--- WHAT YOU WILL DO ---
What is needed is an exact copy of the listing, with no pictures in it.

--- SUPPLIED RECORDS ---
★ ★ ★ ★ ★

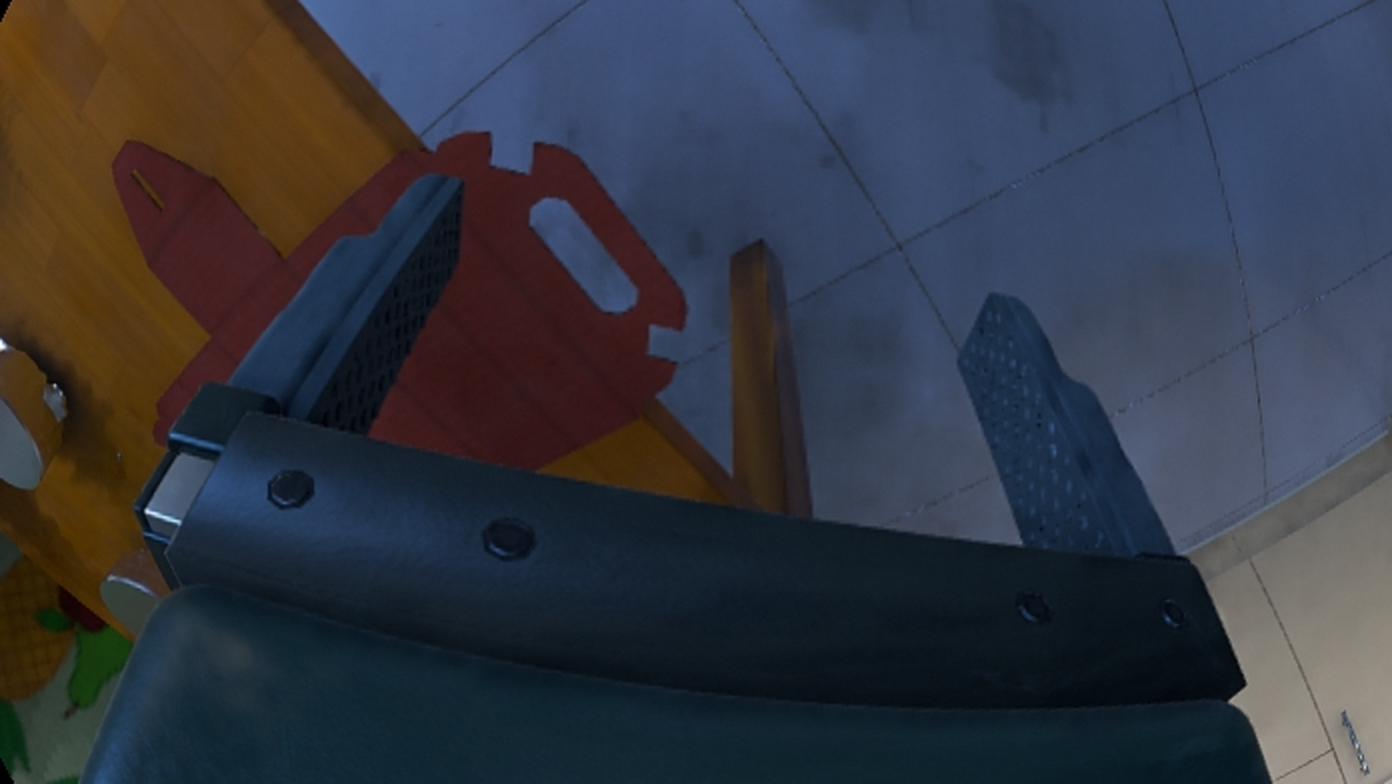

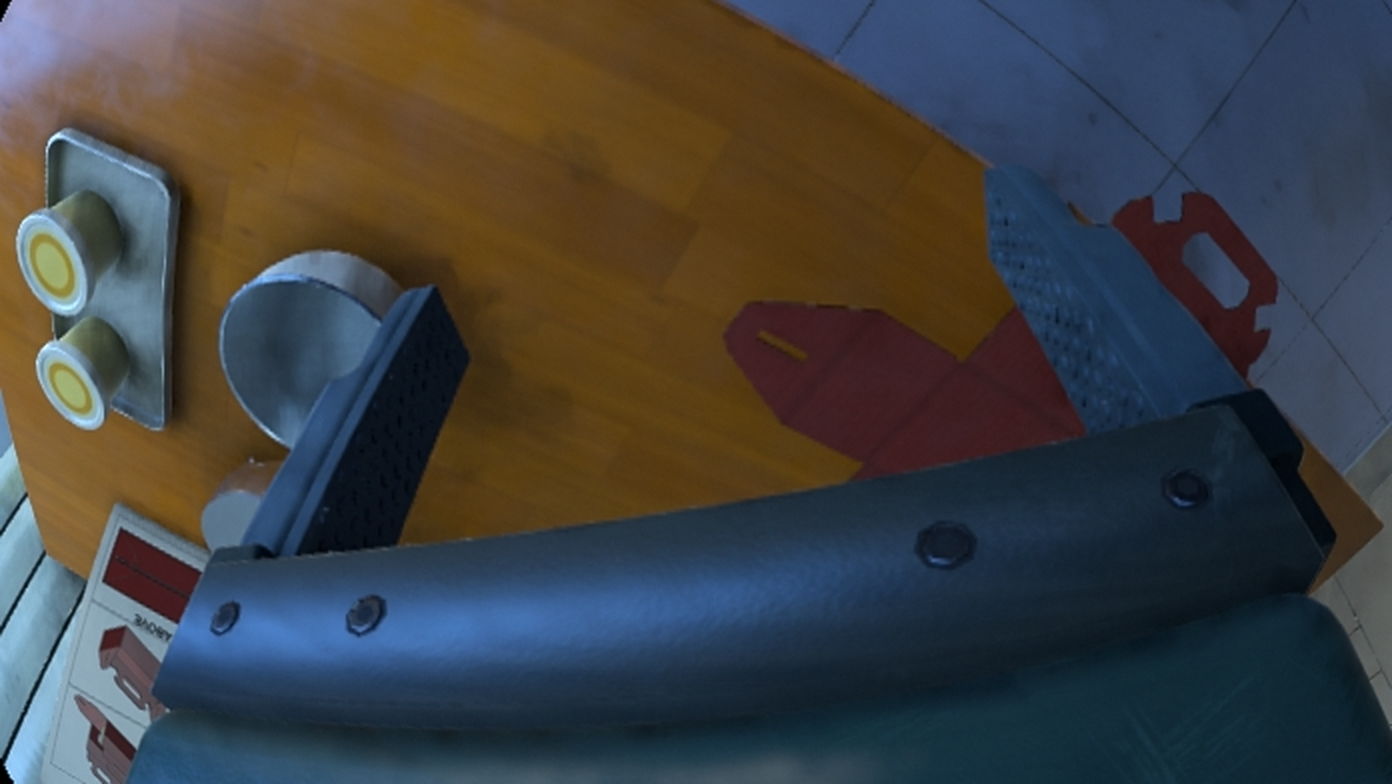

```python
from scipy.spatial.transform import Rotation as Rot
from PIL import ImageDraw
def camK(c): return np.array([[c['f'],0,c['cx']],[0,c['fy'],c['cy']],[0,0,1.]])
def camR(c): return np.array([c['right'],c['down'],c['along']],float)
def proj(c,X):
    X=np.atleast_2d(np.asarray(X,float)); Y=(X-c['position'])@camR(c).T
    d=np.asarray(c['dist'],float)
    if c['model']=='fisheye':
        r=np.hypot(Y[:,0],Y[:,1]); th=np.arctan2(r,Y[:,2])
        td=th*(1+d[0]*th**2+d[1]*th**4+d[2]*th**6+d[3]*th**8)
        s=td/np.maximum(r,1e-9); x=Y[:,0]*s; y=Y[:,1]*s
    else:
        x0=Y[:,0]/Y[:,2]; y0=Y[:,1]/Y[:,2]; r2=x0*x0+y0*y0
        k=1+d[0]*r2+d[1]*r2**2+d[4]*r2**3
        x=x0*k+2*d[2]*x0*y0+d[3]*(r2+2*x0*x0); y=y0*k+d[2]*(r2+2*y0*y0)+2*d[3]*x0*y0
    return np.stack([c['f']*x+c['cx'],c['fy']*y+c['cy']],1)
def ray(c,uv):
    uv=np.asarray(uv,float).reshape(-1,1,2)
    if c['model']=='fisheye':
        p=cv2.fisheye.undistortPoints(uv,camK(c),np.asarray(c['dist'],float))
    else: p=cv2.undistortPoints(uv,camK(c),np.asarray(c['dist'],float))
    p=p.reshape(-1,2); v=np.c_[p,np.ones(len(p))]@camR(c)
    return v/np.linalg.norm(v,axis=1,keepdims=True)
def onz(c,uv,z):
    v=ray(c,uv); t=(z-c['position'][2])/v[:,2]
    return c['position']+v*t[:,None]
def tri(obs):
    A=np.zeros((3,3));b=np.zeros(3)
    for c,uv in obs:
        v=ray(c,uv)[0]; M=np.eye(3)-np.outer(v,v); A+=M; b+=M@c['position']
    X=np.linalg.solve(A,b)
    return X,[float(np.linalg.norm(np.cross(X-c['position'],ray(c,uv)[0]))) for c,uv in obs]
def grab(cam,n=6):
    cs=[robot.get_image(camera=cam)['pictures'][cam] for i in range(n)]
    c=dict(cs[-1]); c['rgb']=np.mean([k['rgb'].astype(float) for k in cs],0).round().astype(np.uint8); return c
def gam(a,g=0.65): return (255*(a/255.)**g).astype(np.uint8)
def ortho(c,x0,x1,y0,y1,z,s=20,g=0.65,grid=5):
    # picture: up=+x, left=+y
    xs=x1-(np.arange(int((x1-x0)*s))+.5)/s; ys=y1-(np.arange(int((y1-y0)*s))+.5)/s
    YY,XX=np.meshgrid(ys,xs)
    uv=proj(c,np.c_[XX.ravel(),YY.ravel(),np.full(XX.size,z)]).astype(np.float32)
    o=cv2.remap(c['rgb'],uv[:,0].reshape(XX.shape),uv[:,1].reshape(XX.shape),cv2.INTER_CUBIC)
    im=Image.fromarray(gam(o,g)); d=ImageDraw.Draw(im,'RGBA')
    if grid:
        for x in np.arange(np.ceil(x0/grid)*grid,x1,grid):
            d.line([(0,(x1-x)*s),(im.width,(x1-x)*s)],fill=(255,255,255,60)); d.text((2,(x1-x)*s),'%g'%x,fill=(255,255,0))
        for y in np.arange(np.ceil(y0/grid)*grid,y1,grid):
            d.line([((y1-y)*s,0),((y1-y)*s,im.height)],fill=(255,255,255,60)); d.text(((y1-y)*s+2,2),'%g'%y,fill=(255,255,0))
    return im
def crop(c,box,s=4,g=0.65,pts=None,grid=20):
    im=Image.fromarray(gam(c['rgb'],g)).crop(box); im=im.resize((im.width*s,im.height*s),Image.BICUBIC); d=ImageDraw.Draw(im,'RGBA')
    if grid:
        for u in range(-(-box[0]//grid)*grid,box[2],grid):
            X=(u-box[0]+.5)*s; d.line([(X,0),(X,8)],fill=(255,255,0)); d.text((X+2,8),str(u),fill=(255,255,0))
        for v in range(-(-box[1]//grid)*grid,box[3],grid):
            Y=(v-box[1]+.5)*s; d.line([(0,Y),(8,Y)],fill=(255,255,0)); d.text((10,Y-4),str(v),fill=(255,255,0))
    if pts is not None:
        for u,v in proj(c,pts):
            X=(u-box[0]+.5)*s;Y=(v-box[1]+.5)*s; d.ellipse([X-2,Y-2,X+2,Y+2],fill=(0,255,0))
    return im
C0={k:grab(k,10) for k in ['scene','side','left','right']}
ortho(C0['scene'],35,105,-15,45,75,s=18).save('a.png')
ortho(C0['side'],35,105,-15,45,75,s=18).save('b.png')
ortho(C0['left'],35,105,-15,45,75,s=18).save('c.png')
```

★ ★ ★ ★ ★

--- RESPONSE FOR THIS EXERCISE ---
```python
from scipy.spatial.transform import Rotation as Rot
from PIL import ImageDraw
def camK(c): return np.array([[c['f'],0,c['cx']],[0,c['fy'],c['cy']],[0,0,1.]])
def camR(c): return np.array([c['right'],c['down'],c['along']],float)
def proj(c,X):
    X=np.atleast_2d(np.asarray(X,float)); Y=(X-c['position'])@camR(c).T
    d=np.asarray(c['dist'],float)
    if c['model']=='fisheye':
        r=np.hypot(Y[:,0],Y[:,1]); th=np.arctan2(r,Y[:,2])
        td=th*(1+d[0]*th**2+d[1]*th**4+d[2]*th**6+d[3]*th**8)
        s=td/np.maximum(r,1e-9); x=Y[:,0]*s; y=Y[:,1]*s
    else:
        x0=Y[:,0]/Y[:,2]; y0=Y[:,1]/Y[:,2]; r2=x0*x0+y0*y0
        k=1+d[0]*r2+d[1]*r2**2+d[4]*r2**3
        x=x0*k+2*d[2]*x0*y0+d[3]*(r2+2*x0*x0); y=y0*k+d[2]*(r2+2*y0*y0)+2*d[3]*x0*y0
    return np.stack([c['f']*x+c['cx'],c['fy']*y+c['cy']],1)
def ray(c,uv):
    uv=np.asarray(uv,float).reshape(-1,1,2)
    if c['model']=='fisheye':
        p=cv2.fisheye.undistortPoints(uv,camK(c),np.asarray(c['dist'],float))
    else: p=cv2.undistortPoints(uv,camK(c),np.asarray(c['dist'],float))
    p=p.reshape(-1,2); v=np.c_[p,np.ones(len(p))]@camR(c)
    return v/np.linalg.norm(v,axis=1,keepdims=True)
def onz(c,uv,z):
    v=ray(c,uv); t=(z-c['position'][2])/v[:,2]
    return c['position']+v*t[:,None]
def tri(obs):
    A=np.zeros((3,3));b=np.zeros(3)
    for c,uv in obs:
        v=ray(c,uv)[0]; M=np.eye(3)-np.outer(v,v); A+=M; b+=M@c['position']
    X=np.linalg.solve(A,b)
    return X,[float(np.linalg.norm(np.cross(X-c['position'],ray(c,uv)[0]))) for c,uv in obs]
def grab(cam,n=6):
    cs=[robot.get_image(camera=cam)['pictures'][cam] for i in range(n)]
    c=dict(cs[-1]); c['rgb']=np.mean([k['rgb'].astype(float) for k in cs],0).round().astype(np.uint8); return c
def gam(a,g=0.65): return (255*(a/255.)**g).astype(np.uint8)
def ortho(c,x0,x1,y0,y1,z,s=20,g=0.65,grid=5):
    # picture: up=+x, left=+y
    xs=x1-(np.arange(int((x1-x0)*s))+.5)/s; ys=y1-(np.arange(int((y1-y0)*s))+.5)/s
    YY,XX=np.meshgrid(ys,xs)
    uv=proj(c,np.c_[XX.ravel(),YY.ravel(),np.full(XX.size,z)]).astype(np.float32)
    o=cv2.remap(c['rgb'],uv[:,0].reshape(XX.shape),uv[:,1].reshape(XX.shape),cv2.INTER_CUBIC)
    im=Image.fromarray(gam(o,g)); d=ImageDraw.Draw(im,'RGBA')
    if grid:
        for x in np.arange(np.ceil(x0/grid)*grid,x1,grid):
            d.line([(0,(x1-x)*s),(im.width,(x1-x)*s)],fill=(255,255,255,60)); d.text((2,(x1-x)*s),'%g'%x,fill=(255,255,0))
        for y in np.arange(np.ceil(y0/grid)*grid,y1,grid):
            d.line([((y1-y)*s,0),((y1-y)*s,im.height)],fill=(255,255,255,60)); d.text(((y1-y)*s+2,2),'%g'%y,fill=(255,255,0))
    return im
def crop(c,box,s=4,g=0.65,pts=None,grid=20):
    im=Image.fromarray(gam(c['rgb'],g)).crop(box); im=im.resize((im.width*s,im.height*s),Image.BICUBIC); d=ImageDraw.Draw(im,'RGBA')
    if grid:
        for u in range(-(-box[0]//grid)*grid,box[2],grid):
            X=(u-box[0]+.5)*s; d.line([(X,0),(X,8)],fill=(255,255,0)); d.text((X+2,8),str(u),fill=(255,255,0))
        for v in range(-(-box[1]//grid)*grid,box[3],grid):
            Y=(v-box[1]+.5)*s; d.line([(0,Y),(8,Y)],fill=(255,255,0)); d.text((10,Y-4),str(v),fill=(255,255,0))
    if pts is not None:
        for u,v in proj(c,pts):
            X=(u-box[0]+.5)*s;Y=(v-box[1]+.5)*s; d.ellipse([X-2,Y-2,X+2,Y+2],fill=(0,255,0))
    return im
C0={k:grab(k,10) for k in ['scene','side','left','right']}
ortho(C0['scene'],35,105,-15,45,75,s=18).save('a.png')
ortho(C0['side'],35,105,-15,45,75,s=18).save('b.png')
ortho(C0['left'],35,105,-15,45,75,s=18).save('c.png')
```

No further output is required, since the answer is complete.